Beat Sneak Bandit iPhone game screenshot

Drawn in a distinctive, angular 1960s animation style, Beat Sneak Bandit marries rhythm action with ingenious puzzling. You control the eponymous Bandit: a thief sent to catch a thief. Baron Von Clockface has stolen all the world's timepieces and you must infiltrate his mansion to retrieve them.

Each mansion room comprises a single-screen, four-storey puzzle in which staircases, security measures and traps must be navigated to collect as many small clocks as possible before reaching a main clock and thereby completing the level.

Beat Sneak Bandit iPhone game screenshot

The catch is that every gameplay element functions according to a 4/4 beat. Security lights phase on and off, barriers and trapdoors open and close, security guards make their patrols – all to their own interpretation of the strict beat.

Bandit too is slave to the beat. Each tap moves him a single step in the direction faced, with walls and doors serving to turn him about. Tap the screen out of rhythm, however, and not only won't Bandit budge, but any small clocks on that storey will disappear.

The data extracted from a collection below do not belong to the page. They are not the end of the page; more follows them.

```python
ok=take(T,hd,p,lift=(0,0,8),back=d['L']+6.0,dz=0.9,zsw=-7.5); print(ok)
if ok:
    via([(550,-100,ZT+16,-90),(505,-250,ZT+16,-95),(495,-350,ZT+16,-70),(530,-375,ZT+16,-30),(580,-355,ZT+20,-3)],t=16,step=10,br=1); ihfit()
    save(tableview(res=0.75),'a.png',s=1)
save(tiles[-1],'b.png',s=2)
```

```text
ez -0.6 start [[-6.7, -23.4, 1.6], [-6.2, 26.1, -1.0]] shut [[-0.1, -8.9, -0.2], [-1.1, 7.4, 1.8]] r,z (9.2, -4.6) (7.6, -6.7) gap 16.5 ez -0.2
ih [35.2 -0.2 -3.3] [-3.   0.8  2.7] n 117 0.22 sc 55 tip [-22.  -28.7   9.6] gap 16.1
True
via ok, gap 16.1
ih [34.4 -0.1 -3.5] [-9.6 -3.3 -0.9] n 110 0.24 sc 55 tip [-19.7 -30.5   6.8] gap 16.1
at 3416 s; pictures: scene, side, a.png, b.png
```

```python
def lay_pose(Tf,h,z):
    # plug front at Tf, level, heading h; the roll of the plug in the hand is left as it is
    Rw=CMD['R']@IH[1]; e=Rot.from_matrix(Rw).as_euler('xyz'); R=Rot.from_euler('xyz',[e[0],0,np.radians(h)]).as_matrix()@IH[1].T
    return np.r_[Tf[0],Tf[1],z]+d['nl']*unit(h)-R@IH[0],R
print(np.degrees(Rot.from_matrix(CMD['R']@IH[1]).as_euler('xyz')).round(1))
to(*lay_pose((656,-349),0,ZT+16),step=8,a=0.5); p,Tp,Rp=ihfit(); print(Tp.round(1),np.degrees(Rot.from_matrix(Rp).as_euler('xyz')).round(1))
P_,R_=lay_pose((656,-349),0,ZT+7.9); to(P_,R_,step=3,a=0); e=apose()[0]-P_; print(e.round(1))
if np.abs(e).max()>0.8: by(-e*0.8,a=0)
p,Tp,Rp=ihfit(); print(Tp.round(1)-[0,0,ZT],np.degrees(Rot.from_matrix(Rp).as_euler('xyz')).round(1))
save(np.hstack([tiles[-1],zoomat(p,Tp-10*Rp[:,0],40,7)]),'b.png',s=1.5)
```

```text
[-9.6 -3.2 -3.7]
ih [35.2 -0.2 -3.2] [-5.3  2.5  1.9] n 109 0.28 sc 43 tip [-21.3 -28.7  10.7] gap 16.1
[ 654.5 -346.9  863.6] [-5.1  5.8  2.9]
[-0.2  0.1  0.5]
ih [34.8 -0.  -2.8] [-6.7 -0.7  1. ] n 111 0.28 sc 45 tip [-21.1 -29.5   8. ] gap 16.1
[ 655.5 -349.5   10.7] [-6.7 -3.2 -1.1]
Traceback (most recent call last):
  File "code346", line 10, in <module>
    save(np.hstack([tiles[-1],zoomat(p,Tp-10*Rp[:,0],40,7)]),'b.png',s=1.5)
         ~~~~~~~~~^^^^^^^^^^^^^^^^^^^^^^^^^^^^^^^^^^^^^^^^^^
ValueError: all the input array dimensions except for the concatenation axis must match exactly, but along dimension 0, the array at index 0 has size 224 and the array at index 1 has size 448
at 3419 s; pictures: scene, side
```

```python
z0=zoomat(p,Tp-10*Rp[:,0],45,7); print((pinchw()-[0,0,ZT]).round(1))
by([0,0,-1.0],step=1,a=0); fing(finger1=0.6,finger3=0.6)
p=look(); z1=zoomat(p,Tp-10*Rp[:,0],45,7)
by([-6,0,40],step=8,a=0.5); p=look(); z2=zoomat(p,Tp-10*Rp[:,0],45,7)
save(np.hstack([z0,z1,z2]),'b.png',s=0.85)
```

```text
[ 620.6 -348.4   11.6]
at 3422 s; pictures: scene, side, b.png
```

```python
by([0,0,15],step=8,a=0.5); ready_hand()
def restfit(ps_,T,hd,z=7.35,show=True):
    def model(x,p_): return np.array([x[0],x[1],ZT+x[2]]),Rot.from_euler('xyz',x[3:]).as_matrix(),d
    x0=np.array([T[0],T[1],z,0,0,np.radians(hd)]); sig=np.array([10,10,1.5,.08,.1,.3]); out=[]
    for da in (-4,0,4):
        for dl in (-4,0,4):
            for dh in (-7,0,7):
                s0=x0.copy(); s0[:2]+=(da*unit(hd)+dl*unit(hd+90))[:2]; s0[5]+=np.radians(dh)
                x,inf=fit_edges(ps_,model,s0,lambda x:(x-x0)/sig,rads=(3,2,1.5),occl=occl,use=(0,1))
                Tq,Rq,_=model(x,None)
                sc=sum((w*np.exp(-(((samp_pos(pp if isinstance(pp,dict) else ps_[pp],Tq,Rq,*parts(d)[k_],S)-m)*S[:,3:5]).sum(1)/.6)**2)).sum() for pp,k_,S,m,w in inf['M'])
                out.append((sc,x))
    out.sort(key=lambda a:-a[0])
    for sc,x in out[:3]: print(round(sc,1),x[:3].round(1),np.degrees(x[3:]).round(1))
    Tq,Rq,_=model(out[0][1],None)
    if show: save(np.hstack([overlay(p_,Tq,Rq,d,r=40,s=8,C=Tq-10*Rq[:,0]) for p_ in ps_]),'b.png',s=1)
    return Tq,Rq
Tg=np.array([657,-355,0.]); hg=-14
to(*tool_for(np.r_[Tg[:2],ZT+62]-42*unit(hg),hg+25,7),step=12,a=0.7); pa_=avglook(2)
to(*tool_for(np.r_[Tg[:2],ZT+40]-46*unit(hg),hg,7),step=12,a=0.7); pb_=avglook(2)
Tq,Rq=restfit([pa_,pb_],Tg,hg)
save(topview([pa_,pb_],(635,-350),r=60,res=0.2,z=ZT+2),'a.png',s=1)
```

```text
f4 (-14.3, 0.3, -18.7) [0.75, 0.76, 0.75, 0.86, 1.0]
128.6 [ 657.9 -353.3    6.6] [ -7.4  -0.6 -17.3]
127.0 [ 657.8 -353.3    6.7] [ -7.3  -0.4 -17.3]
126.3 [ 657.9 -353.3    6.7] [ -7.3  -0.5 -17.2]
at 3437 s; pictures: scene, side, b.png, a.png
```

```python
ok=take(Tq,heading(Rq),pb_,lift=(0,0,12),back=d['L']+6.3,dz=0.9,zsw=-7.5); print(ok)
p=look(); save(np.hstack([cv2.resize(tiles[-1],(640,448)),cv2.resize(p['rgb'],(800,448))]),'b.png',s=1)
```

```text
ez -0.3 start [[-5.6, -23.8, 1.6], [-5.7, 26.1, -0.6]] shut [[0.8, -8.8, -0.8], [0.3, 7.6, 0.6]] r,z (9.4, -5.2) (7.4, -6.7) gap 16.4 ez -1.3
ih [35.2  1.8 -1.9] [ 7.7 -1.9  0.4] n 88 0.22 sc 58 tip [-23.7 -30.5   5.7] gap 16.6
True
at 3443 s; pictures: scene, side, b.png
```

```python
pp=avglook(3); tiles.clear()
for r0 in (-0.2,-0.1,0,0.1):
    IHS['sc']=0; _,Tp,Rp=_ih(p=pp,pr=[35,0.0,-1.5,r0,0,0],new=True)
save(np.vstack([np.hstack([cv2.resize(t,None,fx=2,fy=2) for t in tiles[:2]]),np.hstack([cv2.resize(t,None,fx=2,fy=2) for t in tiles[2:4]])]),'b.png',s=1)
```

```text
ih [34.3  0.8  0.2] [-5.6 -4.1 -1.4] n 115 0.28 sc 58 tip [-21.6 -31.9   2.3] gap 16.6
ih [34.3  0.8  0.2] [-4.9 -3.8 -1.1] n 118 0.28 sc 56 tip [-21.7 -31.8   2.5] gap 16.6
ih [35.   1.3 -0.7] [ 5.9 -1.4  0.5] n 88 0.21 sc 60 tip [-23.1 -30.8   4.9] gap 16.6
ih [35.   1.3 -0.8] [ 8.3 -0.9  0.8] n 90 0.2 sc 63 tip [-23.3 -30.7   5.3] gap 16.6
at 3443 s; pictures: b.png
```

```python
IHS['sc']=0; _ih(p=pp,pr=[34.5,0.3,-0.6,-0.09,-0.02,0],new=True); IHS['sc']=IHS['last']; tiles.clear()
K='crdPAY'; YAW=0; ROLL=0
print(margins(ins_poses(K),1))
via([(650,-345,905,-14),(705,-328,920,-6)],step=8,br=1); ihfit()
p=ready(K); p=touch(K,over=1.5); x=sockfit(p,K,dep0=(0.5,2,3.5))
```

Beat Sneak Bandit iPhone game screenshot

With main end-of-level clocks relatively easy to reach, it's these smaller timepieces which elevate the gameplay from mildly diverting to hellishly addictive. And they're not just a reward for the collectionists like Angry Birds' stars. They also unlock additional shadow levels, silhouetted rooms that have their own distinctive jazz piano soundtrack.